Neil asked this question on our forum, so physicist Jess Wade explained...

Jess - Yeah. This is a really cool question. I think when you just ask it, you think, yeah, of course light can do that. It reflects it, it refracts, it does all of those things. But then if we think about light in terms of its kind of quantum state, we think about these little packets of photons, which I guess Neil might've heard of, people listening to this, might've heard of these photons. They carry force and they like to interact with things that have a charge. So photons can collide with each other, pass through with each other. They won't interact with one another because they don't have a charge. The only way you can make a photon interact with another photon is by it spontaneously degenerating into different kinds of quantum particles. And this can happen. It's super, super rare, unsurprisingly, which is why we don't talk about it all the time, but a photon can exist and spontaneously become an electron and an antielectron. And then one of those antielectrons can interact with an electron from another photon and combine to give out light. And in that way, two photons can interact, but it's super rare.

Chris - Well If I shine two light waves towards each other, then they can meet and if you've got two waves and they line up, you'll get a bright spot. And if you have them going where one's going up at that moment and one's going down, they cancel each other out. So why are they adding together then under those circumstances to make that bright spot?

Jess - This is kind of the weird and beautiful thing and you have to do a course in quantum physics to get the full interest of it and extremes. But when we think of the wave theory of light and the way that the peak of one wave can meet the trough of another wave or two peaks can interact. Yeah, we can think about amplitudes coupling and increasing like that. But when we think about the particle nature of light, the photon, the quantum nature of light, it's really, really hard to imagine a situation where two photons could interact and add up in the way that we see it in the wave theory.

Chris - So in other words, when we see the light as a bit brighter, where two light waves have coincided, is that just because I'm seeing the effect of one and I'm seeing the effect of the other, they don't necessarily need to know each other exists. They're not knowingly adding each other together. And that's why they can then carry on on their merry way afterwards. Having not, in other words, changed each other at all.

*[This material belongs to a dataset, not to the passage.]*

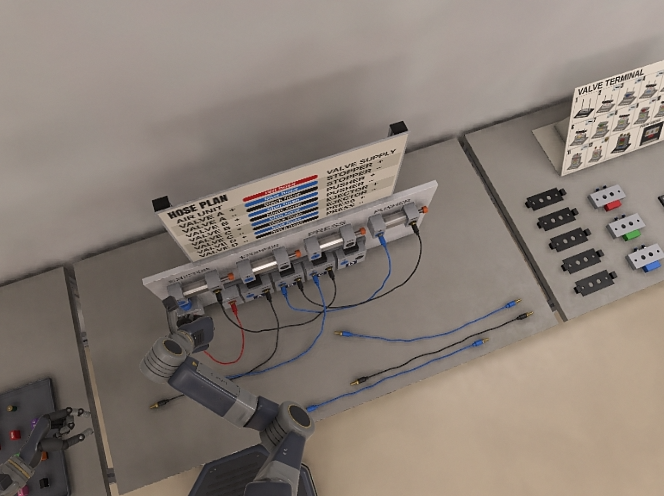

Jess - Exactly that, they don't know that the other one is there.

Chris - So if I did have a very bright laser and I find it at you, and you had an equivalently bright laser with all the light waves lining up exactly, could I bounce my light laser off of yours? Would I even know that the two had bounced off each other?

Jess - I think it'd be incredibly hard to prove that it's happened. We have shown in some cases that it's happened, so it's happened in a few different experiments all around the world. Really, really hard to get it right. Really hard to align everything as anyone with an optics lab will tell you, but also really, really hard to measure it, to know that you've done it. But yes, if we did it, I'm sure it would happen a few times. We just haven't come up with sophisticated enough technology to be able to interpret that yet.